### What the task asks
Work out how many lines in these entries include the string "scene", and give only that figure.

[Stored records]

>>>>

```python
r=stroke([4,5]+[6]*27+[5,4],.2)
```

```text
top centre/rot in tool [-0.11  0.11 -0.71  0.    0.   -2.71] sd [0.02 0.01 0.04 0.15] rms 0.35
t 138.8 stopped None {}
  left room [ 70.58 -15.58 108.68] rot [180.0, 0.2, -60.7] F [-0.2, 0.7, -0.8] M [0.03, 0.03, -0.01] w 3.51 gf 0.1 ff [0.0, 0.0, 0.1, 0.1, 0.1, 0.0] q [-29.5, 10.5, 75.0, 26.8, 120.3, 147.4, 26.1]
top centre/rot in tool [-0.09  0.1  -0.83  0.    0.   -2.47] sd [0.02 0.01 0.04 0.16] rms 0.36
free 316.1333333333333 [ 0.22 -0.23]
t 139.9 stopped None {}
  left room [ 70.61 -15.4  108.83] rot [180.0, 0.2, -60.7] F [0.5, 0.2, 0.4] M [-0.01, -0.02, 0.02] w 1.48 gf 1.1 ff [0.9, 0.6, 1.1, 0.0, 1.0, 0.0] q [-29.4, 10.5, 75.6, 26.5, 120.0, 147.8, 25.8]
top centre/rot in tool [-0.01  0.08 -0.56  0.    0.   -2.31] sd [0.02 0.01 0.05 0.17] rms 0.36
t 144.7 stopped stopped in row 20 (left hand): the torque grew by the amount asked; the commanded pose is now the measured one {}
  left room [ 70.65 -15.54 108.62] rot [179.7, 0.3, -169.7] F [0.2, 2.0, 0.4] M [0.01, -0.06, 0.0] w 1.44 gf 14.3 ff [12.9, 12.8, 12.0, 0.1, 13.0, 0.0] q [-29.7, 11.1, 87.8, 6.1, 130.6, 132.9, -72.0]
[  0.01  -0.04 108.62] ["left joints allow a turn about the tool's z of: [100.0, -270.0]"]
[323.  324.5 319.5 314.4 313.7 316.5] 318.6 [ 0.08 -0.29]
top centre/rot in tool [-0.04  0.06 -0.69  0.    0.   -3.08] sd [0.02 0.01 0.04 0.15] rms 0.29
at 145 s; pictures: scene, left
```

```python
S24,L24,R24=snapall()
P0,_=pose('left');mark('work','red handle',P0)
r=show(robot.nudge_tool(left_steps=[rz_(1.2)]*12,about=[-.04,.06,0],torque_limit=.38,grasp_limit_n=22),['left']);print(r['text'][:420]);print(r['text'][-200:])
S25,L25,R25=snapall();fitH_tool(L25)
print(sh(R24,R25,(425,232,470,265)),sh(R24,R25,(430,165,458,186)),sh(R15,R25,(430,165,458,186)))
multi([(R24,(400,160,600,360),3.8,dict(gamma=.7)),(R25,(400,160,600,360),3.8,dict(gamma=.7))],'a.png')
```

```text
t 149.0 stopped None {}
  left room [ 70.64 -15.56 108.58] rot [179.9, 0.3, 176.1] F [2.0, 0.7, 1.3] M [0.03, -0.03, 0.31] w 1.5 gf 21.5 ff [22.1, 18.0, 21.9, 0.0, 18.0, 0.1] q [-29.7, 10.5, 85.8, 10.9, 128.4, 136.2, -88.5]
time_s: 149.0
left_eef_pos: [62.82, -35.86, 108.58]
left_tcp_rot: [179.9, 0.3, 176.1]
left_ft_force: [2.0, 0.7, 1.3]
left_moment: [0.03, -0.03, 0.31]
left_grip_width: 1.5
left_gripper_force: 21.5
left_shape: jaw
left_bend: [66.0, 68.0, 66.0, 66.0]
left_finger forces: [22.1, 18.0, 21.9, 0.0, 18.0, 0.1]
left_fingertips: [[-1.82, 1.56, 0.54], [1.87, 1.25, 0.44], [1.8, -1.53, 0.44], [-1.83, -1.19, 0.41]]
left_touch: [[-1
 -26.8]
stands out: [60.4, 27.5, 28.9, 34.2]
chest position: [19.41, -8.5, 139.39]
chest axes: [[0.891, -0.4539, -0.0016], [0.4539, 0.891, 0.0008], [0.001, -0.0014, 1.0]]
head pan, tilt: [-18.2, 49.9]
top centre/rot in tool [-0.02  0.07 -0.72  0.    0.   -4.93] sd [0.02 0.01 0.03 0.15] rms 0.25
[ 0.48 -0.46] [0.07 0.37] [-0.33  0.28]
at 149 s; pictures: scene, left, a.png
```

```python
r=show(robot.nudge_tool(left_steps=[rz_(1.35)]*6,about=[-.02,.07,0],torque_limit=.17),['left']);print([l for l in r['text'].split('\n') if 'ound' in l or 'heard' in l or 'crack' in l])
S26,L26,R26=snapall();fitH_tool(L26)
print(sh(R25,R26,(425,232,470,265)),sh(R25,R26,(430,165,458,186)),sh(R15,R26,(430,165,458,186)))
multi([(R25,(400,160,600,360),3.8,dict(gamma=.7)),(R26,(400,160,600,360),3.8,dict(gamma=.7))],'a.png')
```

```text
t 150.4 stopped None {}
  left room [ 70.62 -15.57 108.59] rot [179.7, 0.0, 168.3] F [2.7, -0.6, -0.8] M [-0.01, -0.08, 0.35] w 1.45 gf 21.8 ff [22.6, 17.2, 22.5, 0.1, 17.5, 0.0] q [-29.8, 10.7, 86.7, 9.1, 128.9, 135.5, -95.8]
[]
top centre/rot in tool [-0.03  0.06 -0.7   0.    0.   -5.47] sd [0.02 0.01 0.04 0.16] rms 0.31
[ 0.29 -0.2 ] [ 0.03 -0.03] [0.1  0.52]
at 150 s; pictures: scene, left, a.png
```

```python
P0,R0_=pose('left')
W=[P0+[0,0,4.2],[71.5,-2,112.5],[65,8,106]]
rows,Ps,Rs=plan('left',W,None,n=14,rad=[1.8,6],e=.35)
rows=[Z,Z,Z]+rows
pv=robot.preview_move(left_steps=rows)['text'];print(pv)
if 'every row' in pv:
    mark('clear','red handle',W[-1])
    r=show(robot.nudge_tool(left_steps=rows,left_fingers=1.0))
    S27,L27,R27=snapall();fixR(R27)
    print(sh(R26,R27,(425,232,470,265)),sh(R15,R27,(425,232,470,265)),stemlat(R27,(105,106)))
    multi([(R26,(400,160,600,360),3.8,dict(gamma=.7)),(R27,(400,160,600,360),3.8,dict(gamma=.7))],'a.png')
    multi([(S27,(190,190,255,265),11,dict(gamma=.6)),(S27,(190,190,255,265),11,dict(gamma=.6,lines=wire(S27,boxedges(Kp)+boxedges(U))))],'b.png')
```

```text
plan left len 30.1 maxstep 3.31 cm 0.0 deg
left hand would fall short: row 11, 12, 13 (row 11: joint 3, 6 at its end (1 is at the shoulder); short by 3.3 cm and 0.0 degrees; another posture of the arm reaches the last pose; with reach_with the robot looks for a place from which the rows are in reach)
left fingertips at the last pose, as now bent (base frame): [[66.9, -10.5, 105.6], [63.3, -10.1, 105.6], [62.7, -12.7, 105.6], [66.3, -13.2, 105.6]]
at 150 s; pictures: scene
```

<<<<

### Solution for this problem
4